No less important than these objectives is the FHA’s second-to-last one, Technology Modernization:

FHA is working to update its systems over the coming years to allow the Agency to work more effectively with lenders participating in the program, while operating FHA with greater efficiency and control. The technology systems that support FHA’s Single Family business have an average age of more than 18 years, with the Computerized Homes Underwriting Management System (CHUMS) exceeding 40 years. Similarly, the systems supporting the servicing, default, claims and REO areas have an average age of 14 years. FHA’s systems have been maintained, modified and enhanced over the years, but it has become fundamentally difficult and exceedingly expensive to maintain systems beyond their usable life. FHA’s outdated systems make it more difficult to work with lenders and to collect and manage important data. FHA remains a largely paper-processing entity while the rest of the industry has increasingly migrated to digital processes.
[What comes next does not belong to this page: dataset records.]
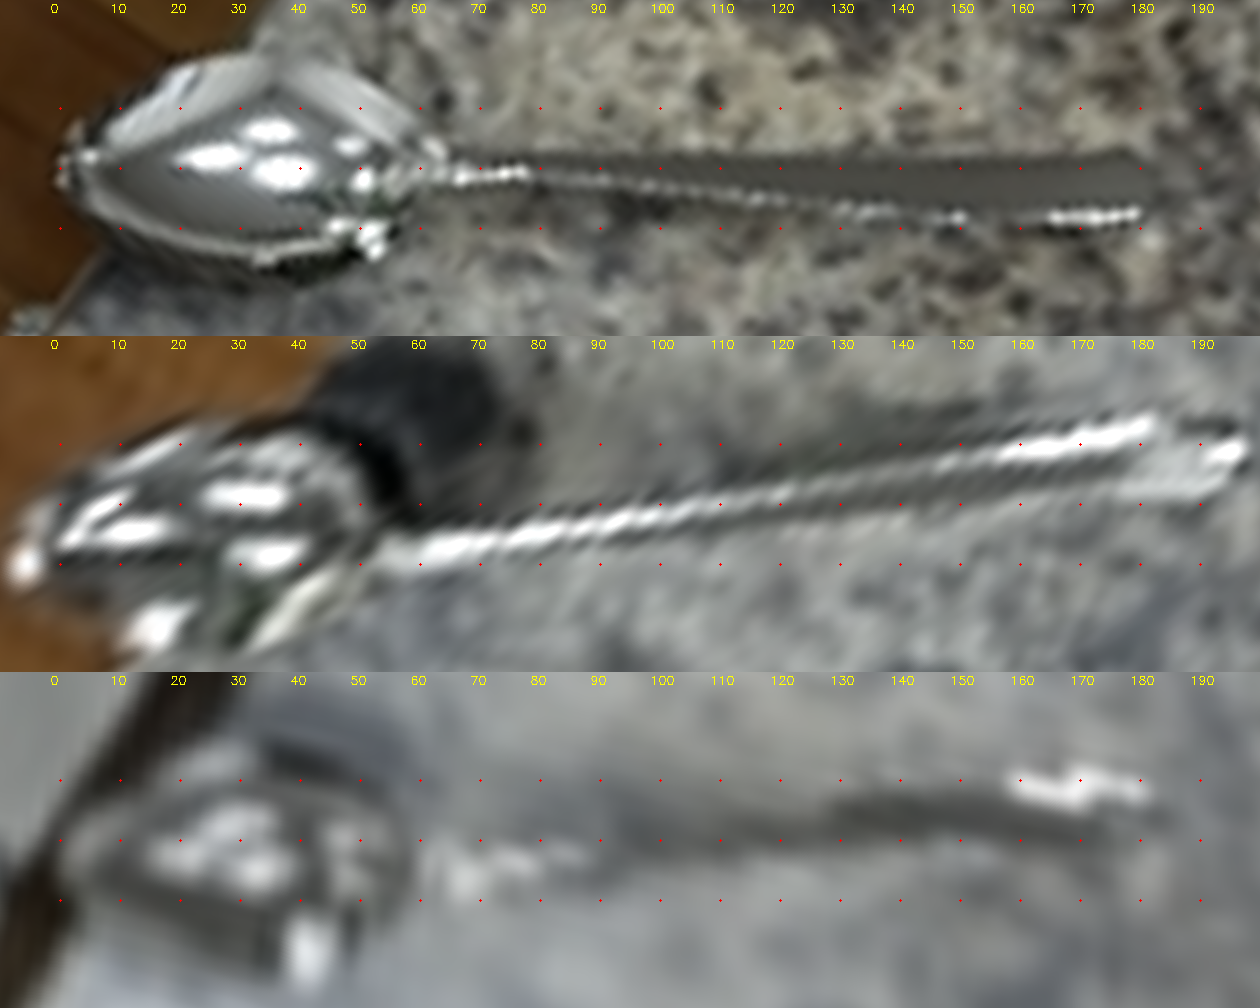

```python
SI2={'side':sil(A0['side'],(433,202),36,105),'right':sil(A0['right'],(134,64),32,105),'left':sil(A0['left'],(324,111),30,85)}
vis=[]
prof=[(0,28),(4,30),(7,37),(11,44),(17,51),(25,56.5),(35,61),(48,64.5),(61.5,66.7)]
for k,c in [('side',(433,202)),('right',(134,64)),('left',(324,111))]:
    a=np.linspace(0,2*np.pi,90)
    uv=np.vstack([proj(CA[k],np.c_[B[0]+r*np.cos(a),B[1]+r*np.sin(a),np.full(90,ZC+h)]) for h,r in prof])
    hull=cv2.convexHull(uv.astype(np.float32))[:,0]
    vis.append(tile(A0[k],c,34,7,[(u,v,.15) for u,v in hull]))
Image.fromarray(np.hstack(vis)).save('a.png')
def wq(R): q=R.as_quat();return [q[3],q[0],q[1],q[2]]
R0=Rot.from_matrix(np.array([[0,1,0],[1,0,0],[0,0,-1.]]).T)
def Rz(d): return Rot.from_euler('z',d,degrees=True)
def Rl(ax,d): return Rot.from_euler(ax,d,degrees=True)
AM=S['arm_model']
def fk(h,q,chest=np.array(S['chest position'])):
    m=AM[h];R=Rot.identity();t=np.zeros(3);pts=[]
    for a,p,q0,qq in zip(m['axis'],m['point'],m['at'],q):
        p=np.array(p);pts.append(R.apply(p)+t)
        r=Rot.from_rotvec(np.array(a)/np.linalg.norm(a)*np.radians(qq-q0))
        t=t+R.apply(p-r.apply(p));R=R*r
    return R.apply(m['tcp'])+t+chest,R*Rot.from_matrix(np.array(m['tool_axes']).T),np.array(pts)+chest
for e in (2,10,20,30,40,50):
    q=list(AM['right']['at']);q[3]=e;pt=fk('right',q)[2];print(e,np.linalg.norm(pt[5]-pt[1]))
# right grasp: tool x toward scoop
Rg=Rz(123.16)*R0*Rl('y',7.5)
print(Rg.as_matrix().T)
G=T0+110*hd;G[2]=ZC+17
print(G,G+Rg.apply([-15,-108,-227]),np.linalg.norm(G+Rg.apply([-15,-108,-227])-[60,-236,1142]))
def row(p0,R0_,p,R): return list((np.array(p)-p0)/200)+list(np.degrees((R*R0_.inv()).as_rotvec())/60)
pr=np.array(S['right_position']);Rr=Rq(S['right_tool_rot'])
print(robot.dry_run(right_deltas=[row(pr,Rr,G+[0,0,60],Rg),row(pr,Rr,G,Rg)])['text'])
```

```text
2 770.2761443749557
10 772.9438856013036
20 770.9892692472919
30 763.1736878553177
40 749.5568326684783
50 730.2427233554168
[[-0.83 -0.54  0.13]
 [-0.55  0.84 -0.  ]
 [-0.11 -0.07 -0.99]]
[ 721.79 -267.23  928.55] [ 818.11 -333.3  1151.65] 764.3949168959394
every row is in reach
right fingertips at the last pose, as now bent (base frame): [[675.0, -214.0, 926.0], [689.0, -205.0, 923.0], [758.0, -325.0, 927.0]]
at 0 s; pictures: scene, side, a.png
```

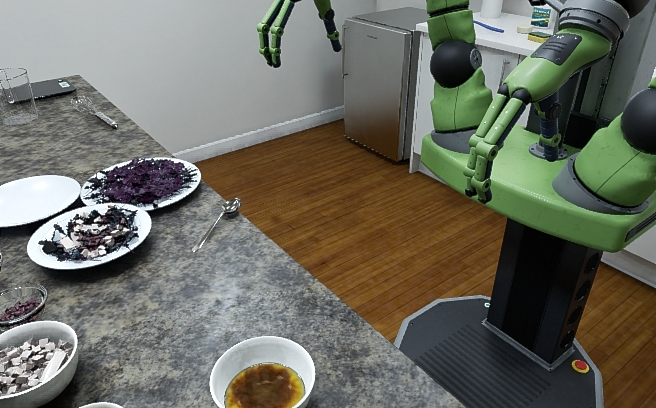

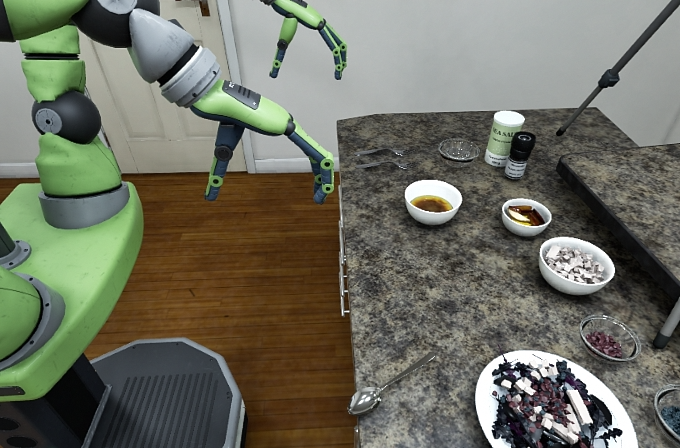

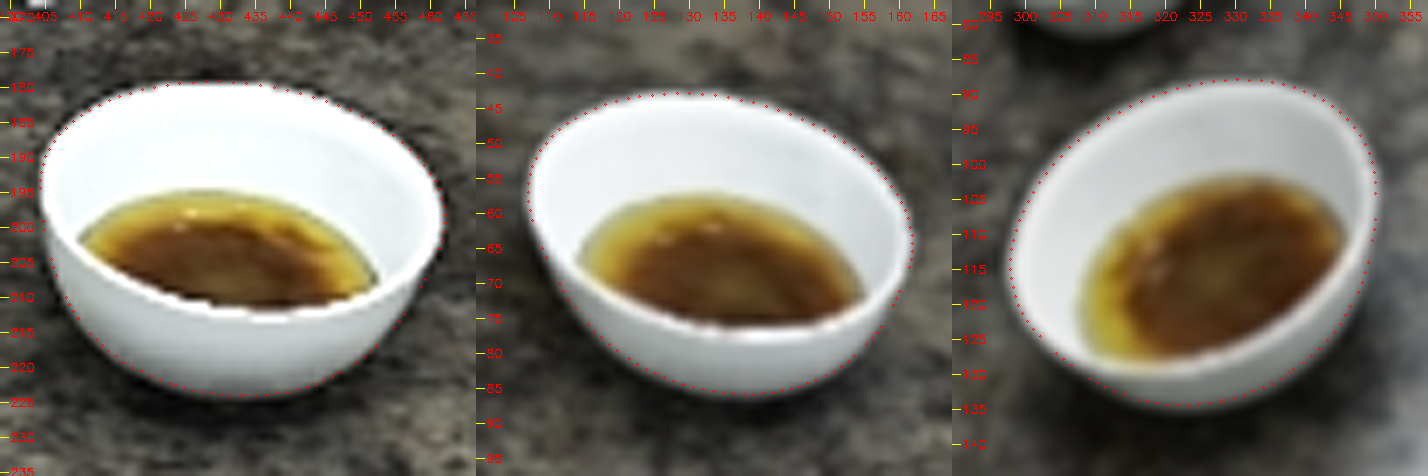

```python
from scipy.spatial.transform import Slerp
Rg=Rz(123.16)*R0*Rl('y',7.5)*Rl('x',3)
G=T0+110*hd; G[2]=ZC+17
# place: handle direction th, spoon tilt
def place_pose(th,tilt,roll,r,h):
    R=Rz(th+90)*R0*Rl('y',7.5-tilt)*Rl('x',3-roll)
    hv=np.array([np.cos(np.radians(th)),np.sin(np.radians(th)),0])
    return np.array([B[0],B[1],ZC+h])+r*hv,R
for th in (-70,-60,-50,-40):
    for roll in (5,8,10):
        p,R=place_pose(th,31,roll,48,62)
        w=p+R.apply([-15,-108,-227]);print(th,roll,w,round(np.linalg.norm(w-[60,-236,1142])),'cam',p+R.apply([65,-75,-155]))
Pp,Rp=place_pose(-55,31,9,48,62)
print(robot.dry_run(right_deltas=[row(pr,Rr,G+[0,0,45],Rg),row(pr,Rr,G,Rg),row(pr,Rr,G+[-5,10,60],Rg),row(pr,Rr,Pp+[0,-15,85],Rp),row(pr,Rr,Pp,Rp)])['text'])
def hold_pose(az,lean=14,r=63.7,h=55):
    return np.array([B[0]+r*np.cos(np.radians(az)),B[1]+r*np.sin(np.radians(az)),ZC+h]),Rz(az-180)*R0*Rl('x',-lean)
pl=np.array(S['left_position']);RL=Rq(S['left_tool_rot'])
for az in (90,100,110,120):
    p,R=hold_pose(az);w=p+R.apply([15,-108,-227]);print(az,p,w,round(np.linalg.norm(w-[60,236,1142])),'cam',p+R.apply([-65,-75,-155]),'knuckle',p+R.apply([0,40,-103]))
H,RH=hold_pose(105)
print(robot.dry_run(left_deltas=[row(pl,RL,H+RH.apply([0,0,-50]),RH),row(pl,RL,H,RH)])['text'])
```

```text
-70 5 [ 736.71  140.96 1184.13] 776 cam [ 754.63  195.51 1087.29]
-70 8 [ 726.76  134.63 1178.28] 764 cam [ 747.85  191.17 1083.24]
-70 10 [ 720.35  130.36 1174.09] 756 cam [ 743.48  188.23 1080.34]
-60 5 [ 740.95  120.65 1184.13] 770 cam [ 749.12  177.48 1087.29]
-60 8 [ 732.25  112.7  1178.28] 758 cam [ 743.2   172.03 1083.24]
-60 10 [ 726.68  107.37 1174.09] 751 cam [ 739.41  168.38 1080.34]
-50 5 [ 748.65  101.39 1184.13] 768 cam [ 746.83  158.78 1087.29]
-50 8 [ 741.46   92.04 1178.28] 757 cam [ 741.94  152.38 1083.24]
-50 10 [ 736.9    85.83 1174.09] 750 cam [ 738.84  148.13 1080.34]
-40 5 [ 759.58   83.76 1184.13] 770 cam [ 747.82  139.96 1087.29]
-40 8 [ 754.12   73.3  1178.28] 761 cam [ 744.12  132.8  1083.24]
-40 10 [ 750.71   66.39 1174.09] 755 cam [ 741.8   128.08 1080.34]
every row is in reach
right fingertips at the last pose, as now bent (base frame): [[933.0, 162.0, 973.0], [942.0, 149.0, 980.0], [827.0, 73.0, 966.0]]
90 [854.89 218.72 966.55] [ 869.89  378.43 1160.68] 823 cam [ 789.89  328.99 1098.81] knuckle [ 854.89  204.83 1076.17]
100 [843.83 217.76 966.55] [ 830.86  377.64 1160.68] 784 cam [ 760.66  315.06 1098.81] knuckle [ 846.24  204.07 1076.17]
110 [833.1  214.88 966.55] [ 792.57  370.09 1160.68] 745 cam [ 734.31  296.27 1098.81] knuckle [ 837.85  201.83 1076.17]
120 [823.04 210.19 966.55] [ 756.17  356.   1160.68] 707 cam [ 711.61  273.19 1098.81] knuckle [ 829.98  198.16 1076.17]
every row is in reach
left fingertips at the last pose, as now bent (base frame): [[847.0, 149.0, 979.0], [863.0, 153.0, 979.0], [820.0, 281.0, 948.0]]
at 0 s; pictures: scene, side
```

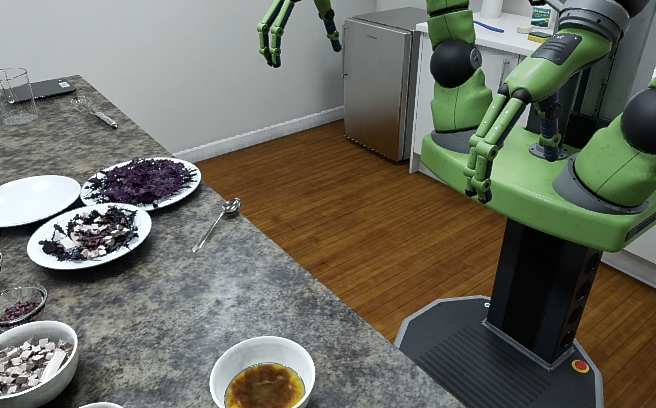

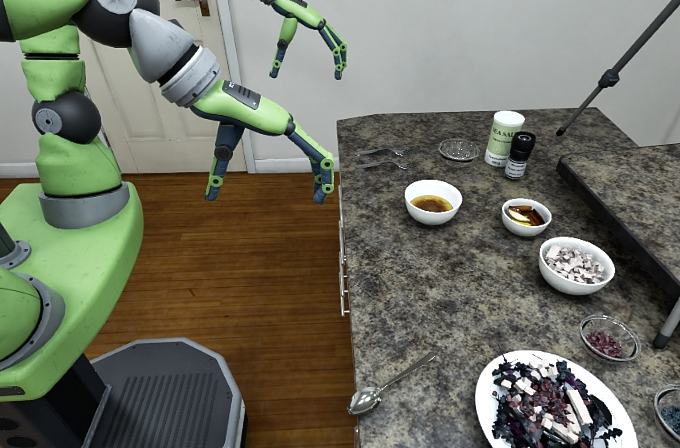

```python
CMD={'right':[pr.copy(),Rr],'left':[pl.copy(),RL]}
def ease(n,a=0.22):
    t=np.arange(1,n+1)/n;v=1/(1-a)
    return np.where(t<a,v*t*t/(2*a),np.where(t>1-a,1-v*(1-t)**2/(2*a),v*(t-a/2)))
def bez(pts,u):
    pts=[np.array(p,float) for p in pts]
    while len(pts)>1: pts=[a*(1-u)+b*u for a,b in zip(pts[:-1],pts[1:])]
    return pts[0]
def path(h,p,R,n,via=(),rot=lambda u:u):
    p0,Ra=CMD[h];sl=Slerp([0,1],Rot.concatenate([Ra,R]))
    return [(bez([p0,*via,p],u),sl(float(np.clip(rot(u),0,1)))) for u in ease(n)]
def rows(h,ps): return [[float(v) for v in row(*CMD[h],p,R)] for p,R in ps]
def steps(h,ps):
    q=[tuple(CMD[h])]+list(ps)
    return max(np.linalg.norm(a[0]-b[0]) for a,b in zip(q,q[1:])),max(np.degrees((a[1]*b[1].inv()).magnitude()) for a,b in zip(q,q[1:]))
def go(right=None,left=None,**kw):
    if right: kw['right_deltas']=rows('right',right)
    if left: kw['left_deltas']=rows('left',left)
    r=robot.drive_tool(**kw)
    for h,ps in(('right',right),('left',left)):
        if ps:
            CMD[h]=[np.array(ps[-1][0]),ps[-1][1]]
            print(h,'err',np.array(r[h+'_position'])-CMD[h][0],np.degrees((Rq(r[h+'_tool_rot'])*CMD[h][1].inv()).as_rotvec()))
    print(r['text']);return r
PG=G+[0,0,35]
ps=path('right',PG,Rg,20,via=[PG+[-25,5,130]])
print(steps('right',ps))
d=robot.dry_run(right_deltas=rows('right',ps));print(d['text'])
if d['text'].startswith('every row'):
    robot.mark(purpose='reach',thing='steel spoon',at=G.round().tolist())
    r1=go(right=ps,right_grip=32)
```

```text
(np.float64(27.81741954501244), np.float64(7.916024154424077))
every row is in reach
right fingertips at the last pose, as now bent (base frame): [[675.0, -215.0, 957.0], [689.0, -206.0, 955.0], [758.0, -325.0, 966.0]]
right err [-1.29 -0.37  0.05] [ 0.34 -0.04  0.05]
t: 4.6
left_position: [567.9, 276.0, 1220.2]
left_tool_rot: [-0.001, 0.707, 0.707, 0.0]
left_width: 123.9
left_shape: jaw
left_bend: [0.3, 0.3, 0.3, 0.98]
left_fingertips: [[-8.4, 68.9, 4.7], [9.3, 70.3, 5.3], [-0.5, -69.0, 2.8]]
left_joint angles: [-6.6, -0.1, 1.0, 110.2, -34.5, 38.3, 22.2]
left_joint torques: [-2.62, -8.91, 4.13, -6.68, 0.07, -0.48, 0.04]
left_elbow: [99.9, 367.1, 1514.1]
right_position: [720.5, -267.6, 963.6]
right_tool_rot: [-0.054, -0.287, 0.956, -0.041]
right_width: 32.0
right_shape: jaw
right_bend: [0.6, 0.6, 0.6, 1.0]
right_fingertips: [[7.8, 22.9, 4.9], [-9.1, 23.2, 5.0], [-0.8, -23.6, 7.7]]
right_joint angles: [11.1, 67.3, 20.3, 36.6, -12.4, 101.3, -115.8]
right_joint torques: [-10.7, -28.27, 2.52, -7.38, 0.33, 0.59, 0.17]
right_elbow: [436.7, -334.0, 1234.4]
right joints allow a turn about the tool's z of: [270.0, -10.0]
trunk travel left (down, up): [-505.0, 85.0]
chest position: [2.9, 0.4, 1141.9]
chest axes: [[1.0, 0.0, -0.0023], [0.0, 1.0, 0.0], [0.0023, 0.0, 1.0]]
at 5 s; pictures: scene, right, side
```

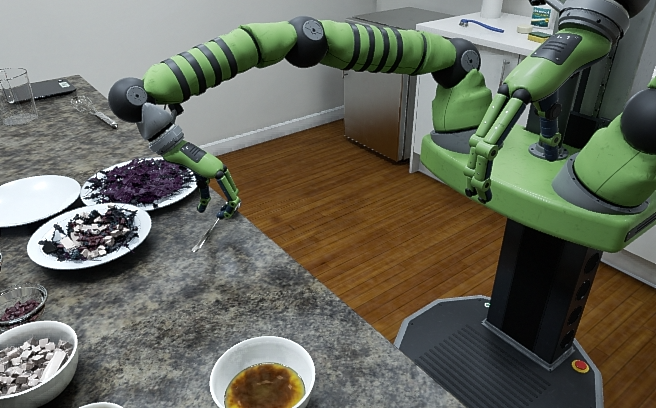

FHA needs systems that can capture and effectively process the extensive volumes of data now in use, with enhanced storage and processing capabilities to handle the migration from paper forms to digital ones. Additionally, FHA requires the ability to analyze and manage insured loans comprehensively over the many phases of the mortgage life cycle. (80)

When you stop and think about how bad the state of the FHA’s technology is, you think that maybe this should be their top priority.

Rethinking FHA Insurance

The Congressional Budget Office issued a report on Options to Manage FHA’s Exposure to Risk from Guaranteeing Single-Family Mortgages. FHA insurance stands out from other forms of mortgage insurance because it guarantees all of a lender’s loss, rather than just a portion of it. It is certainly a useful exercise to determine whether the FHA could reduce its exposure to those potential credit losses while also making home loans available to people who would otherwise have difficulty accessing them. This report evaluates the options available to the FHA:

The Federal Housing Administration (FHA) insures the mortgages of people who might otherwise have trouble getting a loan, particularly first-time homebuyers and low-income borrowers seeking to purchase or refinance a home. During and just after the 2007–2009 recession, the share of mortgages insured by FHA grew rapidly as private lenders became more reluctant to provide home loans without an FHA guarantee of repayment. FHA’s expanded role in the mortgage insurance market ensured that borrowers could continue to have access to credit. However, like most other mortgage insurers, FHA experienced a spike in delinquencies and defaults by borrowers.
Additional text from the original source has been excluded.